According to The Centre for Social Justice, there are too few alternatives into employment through education, and the bottom 20% of the UK’s workforce potential is wasted by businesses, which may be one of the reasons for the UK’s ‘sluggish’ growth in productivity.
These revelations come from a report called Productivity: The Great British Breakthrough, which is backed by Iain Duncan Smith (former Work and Pensions Minister), who founded the CSJ think tank back in 2004.
The report itself suggests that a lack of investment in ‘neglected’ vocational training schools may have prevented people from disadvantaged backgrounds from, “making the most of their natural abilities”.
The report also states that, “The education system is failing a majority of disadvantaged students, many of whom are not reaching the basic level of attainment at GCSE level, and… there are too few alternative routes through education and into employment for school leavers today.”
In the conclusion of their findings, which can be read here, the CSJ state that wage stagnation at the bottom of the income scale has created long-term decline in productivity amongst disadvantaged workers. And that the effects of globalisation, technology and a poor education system have conspired to create, “classes of winners and losers”. With the ‘winners’ being well educated and working in high-value industries like finance or real estate, and the ‘losers’ on low wages, working low skilled jobs with little hope of progression.

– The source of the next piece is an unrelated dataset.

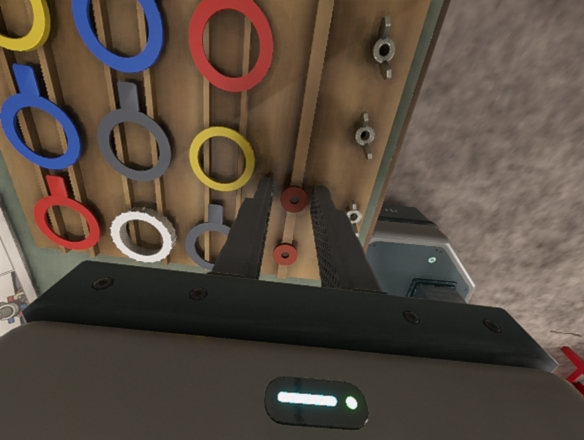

Whilst globalisation and technology are fundamentally forces for good, the report states that, “UK public policy has been slow to react” and adapt, creating imbalances that are felt hardest by the lower wage earners.

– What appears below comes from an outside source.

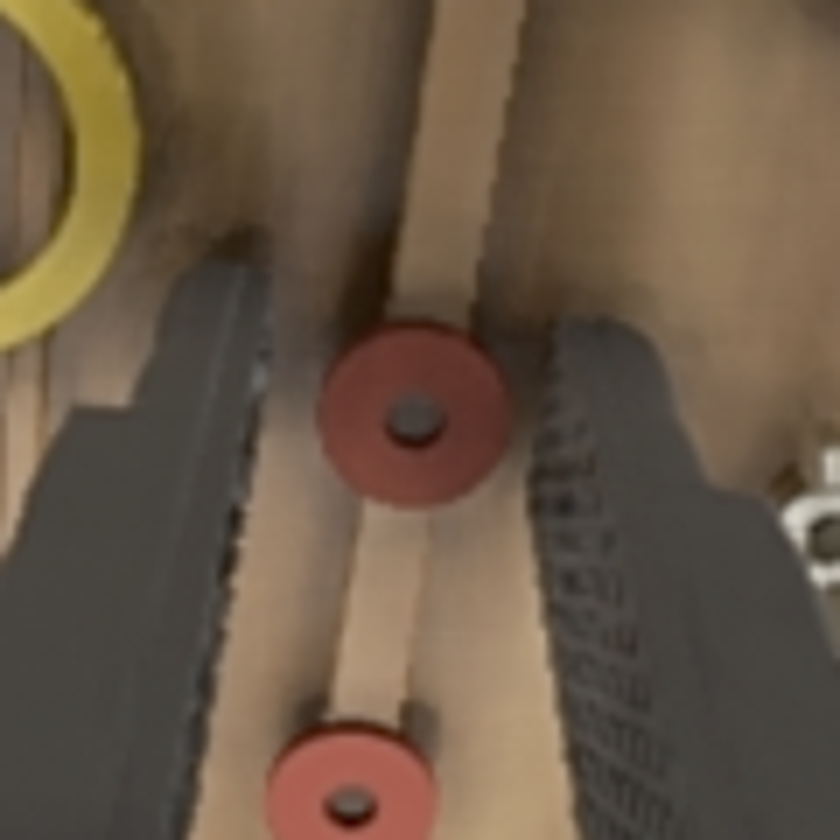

Regarding the problem of education, there is a growing skills gap in the UK, exacerbated by the education system’s inability to produce people with appropriate skills – especially in more technology based fields. Instead, many secondary school leavers are herded into university degrees which can promise neither a good job nor a decent wage at the end of it, and instead deliver a practically insurmountable debt for most.
As such, the CSJ suggest that the UK government and its investments focus on readdressing the imbalance between university and technical education. This is good news for businesses too, as the same survey found that companies found better value in apprentices as opposed to university graduates.
Finally, the report suggests, we need to be improving the current workforce we have through continuous education; the UK itself spends the least amount of time on professional development courses compared to all other EU nations.
So whilst the government has a part to play, businesses themselves need to be investing on creating better employees rather than simply relying on someone else to do the job. By encouraging employees to develop new skills and improve and adapt upon their current skills, we can not only help ourselves, but help the economy too.
Economist Gerard Lyons, who advised Boris Johnson as the Mayor of London, told the BBC’s Today programme, “In the UK we’ve got a great position on employment, it’s high, unemployment is very low, but what we need to do is get the productivity side up.
“What this report really highlights is companies don’t invest enough, we’re not innovating enough. It also highlights a big regional divide.
“It also calls for inclusive productivity growth, so all the people even at low incomes can really benefit.”
Professor Alison Wolf, of Kings College London said: “The authors are absolutely right to highlight the country’s shameful neglect of vocational education, and the extent to which businesses have, in recent decades, walked away from training their workers.
“Better vocational training is enormously desirable, but it wouldn’t be a magic bullet, any more than our huge expansion in graduate numbers has been.”
Former schools minister Lord Knight also added, “Government needs to do an awful lot better and urgently.”
“Many employers are doing their best. What I don’t see is enough coherence and enough investment from government itself in adult skills generally and in a coherent offer in schools in developing the whole person rather than just the academic person.”
He added: “Young people are forced into a narrower diet in the curriculum at the expense of the more creative, technical and applied parts of the curriculum.
“Design and technology which is a really important skill for economy has had a 43% fall in those taking it to GCSE in last six years.”
So: invest in education. Continuously.